Automobile’s Impact on the Farm

1922 Ford Model T Coupe

It would be difficult to overstate the impact the automobile had on the American farm.  Farmers accustomed to leading a relatively isolated existence were suddenly able to have regular contact with the outside world.  Instead of relying on horses to haul their products to market, they were able to use cars and trucks to quickly transport their butter, milk, eggs, grain, chickens and other livestock. The automobile changed production methods as well, used for everything from delivering inputs like fertilizer, fuel and feed to harvesting in the field. 

In one El Paso Herald story, “Automobile Crowding the Horse Out of Existence” by Frederick J. Haskin, the author described how the automobile had already conquered the city and was “carrying its active warfare to the very citadel of the stronghold of the horse, the farm.”  The author spoke with 15 farmers gathered at a local hotel. The year was 1909 and, although this was very early in the automobile’s existence, 12 of the farmers already owned automobiles and were hitching light machinery to them to mow and plow and even using them to herd livestock.

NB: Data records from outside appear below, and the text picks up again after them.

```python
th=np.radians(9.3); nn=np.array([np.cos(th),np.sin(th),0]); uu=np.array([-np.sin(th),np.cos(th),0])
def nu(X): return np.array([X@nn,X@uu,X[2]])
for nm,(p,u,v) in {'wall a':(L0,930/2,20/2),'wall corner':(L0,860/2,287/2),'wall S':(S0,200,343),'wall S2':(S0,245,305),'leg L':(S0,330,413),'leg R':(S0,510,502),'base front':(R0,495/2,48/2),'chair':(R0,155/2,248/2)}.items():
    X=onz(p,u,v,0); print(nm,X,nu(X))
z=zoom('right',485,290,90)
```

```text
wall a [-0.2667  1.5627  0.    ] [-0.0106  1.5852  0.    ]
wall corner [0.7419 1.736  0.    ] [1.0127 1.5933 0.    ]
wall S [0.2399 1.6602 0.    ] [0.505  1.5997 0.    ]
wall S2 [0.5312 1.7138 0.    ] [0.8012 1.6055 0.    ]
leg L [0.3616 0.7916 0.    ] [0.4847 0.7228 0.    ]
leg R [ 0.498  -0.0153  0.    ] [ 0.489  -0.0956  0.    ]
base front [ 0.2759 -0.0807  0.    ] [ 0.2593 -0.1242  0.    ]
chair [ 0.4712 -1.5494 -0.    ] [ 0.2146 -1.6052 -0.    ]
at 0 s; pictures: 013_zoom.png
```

Using an automobile for farm work was made easier by inventions such as the Knickerbocker Forma-Tractor, an attachment for converting a Ford Model T into a tractor.  According to a 1918 ad, the Knickerbocker Forma-Tractor would pull two 12-inch bottoms in all soils, would plow four to six acres a day while being operated by “either a boy or a girl,” would disc 12 acres per day in heavy soil and would do the work of three or four horses.

Pioneer Village in Minden, Nebraska, has one on display:

1919 Model T with Knickerbocker Forma-Tractor attachment.

According to a 1935 story in the Muncie Sunday Star titled, “Auto Leads Way in Movement of Modernizing American Farms,” 60 percent of farm families owned at least one automobile by this year, while only 35 percent had electricity and a measly 12 percent had running water.  Seen as a necessity rather than a luxury as many railroad spur lines to rural areas were being abandoned, more than 1 million trucks were owned by farmers. The author added this observation:

“It seems more than passing strange that legislators on the one hand will try to aid the farmer through various relief schemes and at the same time favor the placing of higher and higher taxes upon the motor vehicle transportation that the farmer uses.” 

It didn’t get any better from there.